Apple unveiled what its chief executive Tim Cook called the most radical redesign of its iOS software since the introduction of the iPhone six years ago, as the company looks to prove that it has not lost the advantage in innovation to rivals.
The new iOS7 has a minimalist new look and user-interface improvements that Apple's design chief, Sir Jonathan Ive, said would define "an important new direction and, in many ways, a beginning" in the smartphone revolution.
Apple also sought to distance itself further from rival Google in iOS - emphasising integration with Twitter rather than Facebook - and introduced a new internet radio service, iTunes Radio.
iTunes Radio will be free, either with advertising - making it Apple's first ad-supported online service - or without ads for subscribers to its iTunes Match cloud syncing service.
The iPhone's new software will adapt to reflect the colours of the wallpaper that users upload and sway as the device itself rotates. Photos will be automatically organised according to the time and location they were taken and "Airdrop" will enable easier sharing between Apple devices.
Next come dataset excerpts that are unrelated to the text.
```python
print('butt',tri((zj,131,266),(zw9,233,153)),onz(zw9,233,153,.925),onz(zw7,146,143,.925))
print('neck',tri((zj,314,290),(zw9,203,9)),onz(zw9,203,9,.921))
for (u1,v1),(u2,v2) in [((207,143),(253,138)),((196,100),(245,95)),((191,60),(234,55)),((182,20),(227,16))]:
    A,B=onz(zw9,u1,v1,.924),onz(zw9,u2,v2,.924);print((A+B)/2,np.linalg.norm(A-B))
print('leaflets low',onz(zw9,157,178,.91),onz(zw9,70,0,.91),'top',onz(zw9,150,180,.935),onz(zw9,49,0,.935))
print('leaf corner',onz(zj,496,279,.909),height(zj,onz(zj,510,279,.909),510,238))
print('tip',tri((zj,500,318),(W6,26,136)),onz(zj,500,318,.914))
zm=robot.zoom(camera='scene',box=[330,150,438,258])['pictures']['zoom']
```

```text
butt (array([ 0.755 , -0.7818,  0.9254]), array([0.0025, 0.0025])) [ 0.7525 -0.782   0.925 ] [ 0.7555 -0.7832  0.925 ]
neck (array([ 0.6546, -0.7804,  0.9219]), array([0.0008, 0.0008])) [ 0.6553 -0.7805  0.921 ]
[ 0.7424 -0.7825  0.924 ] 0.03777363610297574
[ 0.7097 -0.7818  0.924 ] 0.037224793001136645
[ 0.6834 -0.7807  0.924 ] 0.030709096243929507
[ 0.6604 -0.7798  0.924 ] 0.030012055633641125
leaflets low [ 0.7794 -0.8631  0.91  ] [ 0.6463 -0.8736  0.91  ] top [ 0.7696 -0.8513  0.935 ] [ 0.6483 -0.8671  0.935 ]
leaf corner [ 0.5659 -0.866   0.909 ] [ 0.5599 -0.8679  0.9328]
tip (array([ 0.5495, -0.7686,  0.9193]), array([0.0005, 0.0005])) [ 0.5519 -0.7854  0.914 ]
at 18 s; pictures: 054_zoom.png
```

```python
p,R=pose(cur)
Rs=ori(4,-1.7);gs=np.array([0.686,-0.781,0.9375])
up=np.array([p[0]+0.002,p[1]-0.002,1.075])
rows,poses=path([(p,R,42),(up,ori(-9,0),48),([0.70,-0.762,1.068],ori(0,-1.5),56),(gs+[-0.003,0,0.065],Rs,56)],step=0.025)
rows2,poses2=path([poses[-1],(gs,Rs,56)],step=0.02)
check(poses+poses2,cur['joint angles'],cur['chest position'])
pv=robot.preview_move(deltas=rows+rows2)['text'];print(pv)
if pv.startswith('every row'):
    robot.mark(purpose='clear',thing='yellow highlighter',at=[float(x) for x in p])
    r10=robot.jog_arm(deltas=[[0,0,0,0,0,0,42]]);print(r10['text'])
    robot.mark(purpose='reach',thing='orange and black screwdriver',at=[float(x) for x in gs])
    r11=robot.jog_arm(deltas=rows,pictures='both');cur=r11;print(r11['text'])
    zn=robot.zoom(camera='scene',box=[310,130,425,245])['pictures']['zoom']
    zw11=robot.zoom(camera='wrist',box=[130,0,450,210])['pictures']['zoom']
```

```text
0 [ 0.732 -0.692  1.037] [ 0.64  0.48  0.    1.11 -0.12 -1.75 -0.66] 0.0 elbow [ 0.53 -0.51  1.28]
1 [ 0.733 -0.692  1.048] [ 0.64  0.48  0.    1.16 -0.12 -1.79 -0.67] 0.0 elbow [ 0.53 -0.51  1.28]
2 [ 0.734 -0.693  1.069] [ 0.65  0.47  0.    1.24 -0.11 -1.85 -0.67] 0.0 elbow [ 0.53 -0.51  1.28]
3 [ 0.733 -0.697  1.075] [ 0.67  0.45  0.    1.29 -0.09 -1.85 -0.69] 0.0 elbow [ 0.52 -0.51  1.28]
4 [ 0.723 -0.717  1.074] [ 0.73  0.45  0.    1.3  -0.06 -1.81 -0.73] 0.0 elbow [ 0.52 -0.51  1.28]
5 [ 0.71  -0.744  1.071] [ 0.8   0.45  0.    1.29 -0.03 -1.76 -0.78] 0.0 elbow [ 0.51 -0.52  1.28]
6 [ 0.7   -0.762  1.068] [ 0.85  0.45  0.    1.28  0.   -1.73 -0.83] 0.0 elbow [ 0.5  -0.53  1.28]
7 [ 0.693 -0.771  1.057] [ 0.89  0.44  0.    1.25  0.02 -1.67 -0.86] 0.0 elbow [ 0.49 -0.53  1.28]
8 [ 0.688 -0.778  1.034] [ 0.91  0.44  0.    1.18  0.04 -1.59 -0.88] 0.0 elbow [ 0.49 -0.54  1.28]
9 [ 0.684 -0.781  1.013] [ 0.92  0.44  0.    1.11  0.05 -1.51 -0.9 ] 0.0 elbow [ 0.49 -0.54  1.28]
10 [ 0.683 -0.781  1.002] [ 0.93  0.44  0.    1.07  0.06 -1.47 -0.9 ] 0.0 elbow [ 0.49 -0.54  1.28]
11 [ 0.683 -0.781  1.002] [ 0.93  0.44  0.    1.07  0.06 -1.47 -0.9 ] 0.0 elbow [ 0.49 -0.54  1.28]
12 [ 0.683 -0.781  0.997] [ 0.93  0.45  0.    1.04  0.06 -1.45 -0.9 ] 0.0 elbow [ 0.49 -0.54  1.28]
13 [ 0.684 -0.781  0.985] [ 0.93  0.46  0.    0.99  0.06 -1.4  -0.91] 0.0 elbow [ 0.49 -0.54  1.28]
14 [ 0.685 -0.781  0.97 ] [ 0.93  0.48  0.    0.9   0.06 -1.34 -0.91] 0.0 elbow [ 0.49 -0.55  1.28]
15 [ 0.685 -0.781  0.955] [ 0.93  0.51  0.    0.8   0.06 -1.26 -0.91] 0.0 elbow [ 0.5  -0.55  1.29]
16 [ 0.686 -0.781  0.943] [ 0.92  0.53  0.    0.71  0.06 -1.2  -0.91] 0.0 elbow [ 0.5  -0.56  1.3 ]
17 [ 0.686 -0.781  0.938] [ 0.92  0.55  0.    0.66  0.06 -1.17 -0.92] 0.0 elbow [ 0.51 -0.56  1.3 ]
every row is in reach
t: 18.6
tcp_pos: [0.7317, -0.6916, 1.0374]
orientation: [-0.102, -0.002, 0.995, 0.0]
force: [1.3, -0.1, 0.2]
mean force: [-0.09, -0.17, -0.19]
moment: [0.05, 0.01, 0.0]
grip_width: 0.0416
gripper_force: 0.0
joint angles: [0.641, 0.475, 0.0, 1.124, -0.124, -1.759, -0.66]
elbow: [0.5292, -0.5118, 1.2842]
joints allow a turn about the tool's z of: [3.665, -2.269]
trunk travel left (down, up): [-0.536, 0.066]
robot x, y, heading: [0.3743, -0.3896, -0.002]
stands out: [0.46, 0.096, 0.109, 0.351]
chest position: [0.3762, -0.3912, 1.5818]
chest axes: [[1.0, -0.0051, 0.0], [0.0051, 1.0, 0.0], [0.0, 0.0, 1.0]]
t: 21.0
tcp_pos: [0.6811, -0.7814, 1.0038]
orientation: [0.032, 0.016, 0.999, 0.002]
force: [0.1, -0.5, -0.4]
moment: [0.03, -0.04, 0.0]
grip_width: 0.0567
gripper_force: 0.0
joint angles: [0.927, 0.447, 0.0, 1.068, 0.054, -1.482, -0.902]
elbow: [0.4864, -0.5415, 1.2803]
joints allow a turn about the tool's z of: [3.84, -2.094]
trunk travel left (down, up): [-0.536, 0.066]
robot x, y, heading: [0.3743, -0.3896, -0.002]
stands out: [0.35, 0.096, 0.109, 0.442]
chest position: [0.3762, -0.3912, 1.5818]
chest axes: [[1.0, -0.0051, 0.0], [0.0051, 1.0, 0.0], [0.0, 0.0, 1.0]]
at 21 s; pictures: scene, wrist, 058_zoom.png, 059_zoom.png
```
New approaches to multitasking and quicker access to WiFi or Bluetooth controls match capabilities already offered by Google's rival Android software. Improvements to Siri, Apple's voice-activated assistant, will use Bing, Microsoft's search engine, rather than Google as it has in the past.
"We wanted to take an experience that people know very well and actually add to it to make it more useful and more enjoyable," said Sir Jonathan in a video introducing his first foray into software design at Apple.
"True simplicity is derived from so much more than the absence of clutter - it's about bringing order to complexity. iOS7 has a whole new structure that is coherent and applied across the entire system."
Earlier in the keynote at its Worldwide Developers Conference in San Francisco, Apple showed off a new MacBook Air with improved battery life and a new Mac Pro, its desktop computer for professional designers and creatives.
The high-specification Mac Pro will be made in the US, a first for a Mac product in many years, and offer advanced hardware capabilities in a smaller, cylindrical casing.
"Can't innovate any more, my ass!" declared Apple's marketing chief Phil Schiller to cheers from the thousands of developers in the audience, addressing a common criticism directed at Apple over the past year.